Ah, Valentine’s Day. A day of kissy-faced fealty, bitter compatriotism of the solitary, and rampant emotional eating.
I took a lovely morning stroll along the Huntington River with Bubo and marveled at Mount Mansfield. I do believe Great Great Uncle O. Underhill knew a thing or two about serenity; this land does quiet the storms of the mind.
It also makes Bubo a good deal less cantankerous, which is miraculous and delightful. She’s still a curmudgeonly thing, but with a twinkle in her eyes.
Scholars have long bandied about the origins of the modern Valentine’s Day; clearly man has not been handing out chocolates and greeting cards since the beginnings of time. There is a good deal of debate about whether or not Valentine’s Day has anything to do with the ancient Roman festival of Lupercalia; some scholars assert it is a natural explanation, and some argue that the only thing these two celebrations have in common is the date. Never-the-less, I find Lupercalia fascinating.
Celebrated during the Ides of February (the 13th through the 15th), Lupercalia was a pastoral festival to avert evil spirits, purify the city (Rome), and celebrate fertility and health. The Luperci (an order of Roman priests) would start the festival off by gathering at the Lupercal cave, where Romulus and Remus (the founders of Rome) were suckled by the She-Wolf. (Some claim the She-Wolf’s name was Lupa.) The Luperci would sacrifice goats and dogs, for fertility. Then, after rituals and a meal, the priests would make crude whips (thongs) out of the sacrificial animals’ hides and then run through the streets, striking anyone they met, especially women. And the women would line up to be touched or hit with these thongs, believing this act would increase their fertility and would make childbirth easier.
The goat-skin was called februum and the month during which this Lupercalia festival took place? Februarius. Have you connected the dots, m’dears?
This purification and fertility festival was important to a land full of shepherds, dependent on their flocks and their own fertility, as they were.
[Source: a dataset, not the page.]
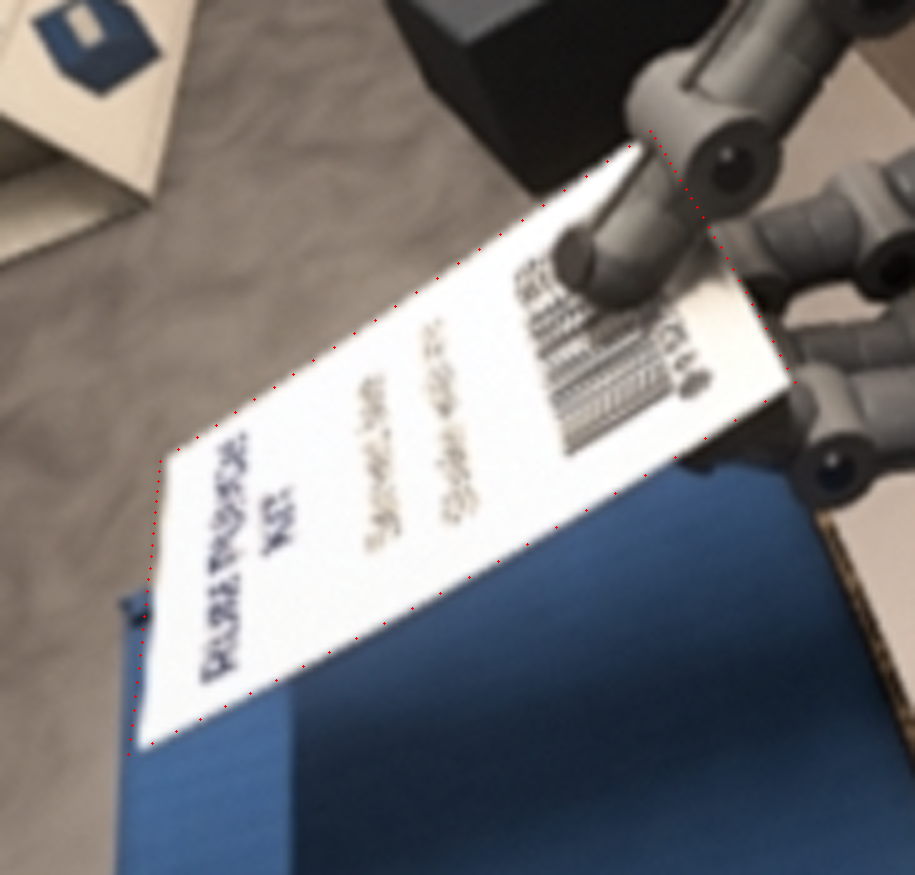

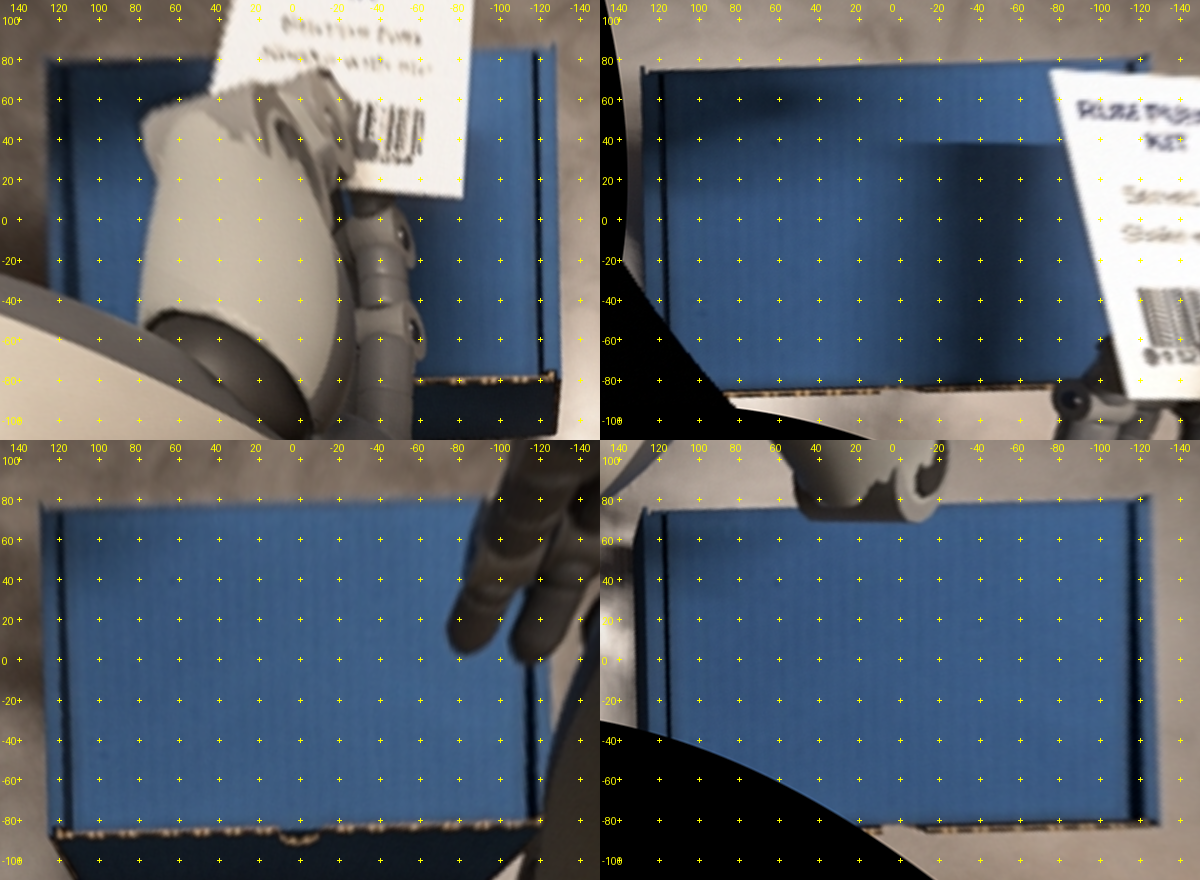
I’m sure things got rather raucous. I can’t imagine a gaggle of mostly naked men running pell-mell through the streets whipping people (mostly women) with februum being anything but raucous.
I am content to spend today quietly. I have just uncovered Uncle Underhill’s stash of field journals and I intend to spend the evening reading in front of the fire with a glass of port and my best owl.
Below is a photo of another field mouse. This one Bubo claims was too sweet and so she did not snatch it. There was some discussion of my wrapping the little thing in bacon. Bubo, wouldn’t you know, is on the hunt for umami.